Но, вероятно, сила жизни в ней все-таки не иссякла. Во всяком случае, в Москва-реку Серафима не бросилась. Правда, только оттого, может, что стоило ей оказаться на улице, как у нее начали подкашиваться ноги и она чуть не упала. Голова кружилась тоже, но это, наверное, из-за острого, очень сильного запаха сирени, зацветшей этой ночью по всей Москве одновременно.
Этот невыносимый запах – почему он всего какой-нибудь час назад, возле Большого театра, казался ей чудесным? – преследовал Серафиму все время, пока она, то и дело останавливаясь, чтобы не упасть, брела по Малой Молчановке к Собачьей площадке.
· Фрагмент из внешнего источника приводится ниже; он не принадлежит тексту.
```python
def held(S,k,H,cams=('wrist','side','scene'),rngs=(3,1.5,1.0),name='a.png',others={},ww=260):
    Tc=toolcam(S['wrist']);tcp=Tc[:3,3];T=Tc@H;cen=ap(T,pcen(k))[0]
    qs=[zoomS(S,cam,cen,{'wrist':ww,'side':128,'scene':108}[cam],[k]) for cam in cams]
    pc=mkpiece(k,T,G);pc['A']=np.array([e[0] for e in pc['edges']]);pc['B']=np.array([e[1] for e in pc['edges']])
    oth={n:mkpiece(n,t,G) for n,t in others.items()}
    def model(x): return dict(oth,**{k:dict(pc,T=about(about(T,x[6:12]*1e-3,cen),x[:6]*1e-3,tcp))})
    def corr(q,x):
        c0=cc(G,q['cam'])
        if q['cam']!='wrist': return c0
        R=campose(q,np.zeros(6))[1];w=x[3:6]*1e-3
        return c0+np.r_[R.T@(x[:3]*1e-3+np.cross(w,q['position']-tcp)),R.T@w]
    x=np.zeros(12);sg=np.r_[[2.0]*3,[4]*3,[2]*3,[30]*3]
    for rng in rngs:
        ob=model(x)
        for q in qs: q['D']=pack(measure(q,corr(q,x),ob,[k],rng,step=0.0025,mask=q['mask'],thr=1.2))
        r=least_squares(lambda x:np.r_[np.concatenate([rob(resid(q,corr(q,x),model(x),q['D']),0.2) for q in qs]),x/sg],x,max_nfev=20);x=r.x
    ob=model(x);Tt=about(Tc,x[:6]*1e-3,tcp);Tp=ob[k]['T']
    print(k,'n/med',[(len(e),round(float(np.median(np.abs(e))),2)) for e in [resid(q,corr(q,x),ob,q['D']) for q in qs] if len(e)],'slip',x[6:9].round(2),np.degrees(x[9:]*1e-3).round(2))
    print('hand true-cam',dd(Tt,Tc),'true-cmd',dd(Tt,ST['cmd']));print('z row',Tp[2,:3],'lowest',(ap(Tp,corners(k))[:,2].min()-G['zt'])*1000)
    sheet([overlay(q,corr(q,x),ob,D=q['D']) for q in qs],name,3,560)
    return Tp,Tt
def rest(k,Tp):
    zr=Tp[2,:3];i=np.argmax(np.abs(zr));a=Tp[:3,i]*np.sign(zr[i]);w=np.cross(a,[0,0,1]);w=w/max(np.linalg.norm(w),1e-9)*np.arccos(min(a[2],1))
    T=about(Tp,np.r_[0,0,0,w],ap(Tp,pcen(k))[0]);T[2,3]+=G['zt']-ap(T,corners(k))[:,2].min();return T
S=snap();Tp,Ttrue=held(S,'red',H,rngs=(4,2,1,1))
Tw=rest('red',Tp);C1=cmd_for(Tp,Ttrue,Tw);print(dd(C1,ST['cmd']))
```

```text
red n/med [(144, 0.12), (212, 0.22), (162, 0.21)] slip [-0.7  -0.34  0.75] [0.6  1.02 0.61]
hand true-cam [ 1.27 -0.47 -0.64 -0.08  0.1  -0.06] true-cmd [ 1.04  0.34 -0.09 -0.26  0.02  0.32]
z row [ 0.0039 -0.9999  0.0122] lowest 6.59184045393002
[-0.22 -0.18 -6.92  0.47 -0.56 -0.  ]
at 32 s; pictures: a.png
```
И у пустого фонтана, превращенного в клумбу, сиренью пахло тоже. Серафима упала на скамейку, закрыла глаза. Как будто бы это могло помочь ей не чувствовать невыносимого запаха.
А он становился все сильнее, сгущался в воздухе вместе с электричеством. Приближалась гроза, в ночной тишине катились по небу раскаты грома.
Она открыла глаза, подняла голову. Небо было покрыто грозовыми облаками, в их разрыве то и дело сверкала яркая звезда, и не было в ее сверкании даже капли того ужаса, который был сейчас у Серафимы в душе.
Она переплела, сжала пальцы. Надо упокоиться. Немедленно. Успокоиться.
«Почему я решила, что его что-то ко мне привязывает? Потому что он ходил со мной в театр? Ну можно ли быть такой дурой! В шестнадцать лет и то было бы стыдно. Сколько лет Таисье, интересно? На вид и шестнадцать можно дать. О чем я думаю, зачем?! Мне нет до нее дела. И… Да, и до него нет дела тоже».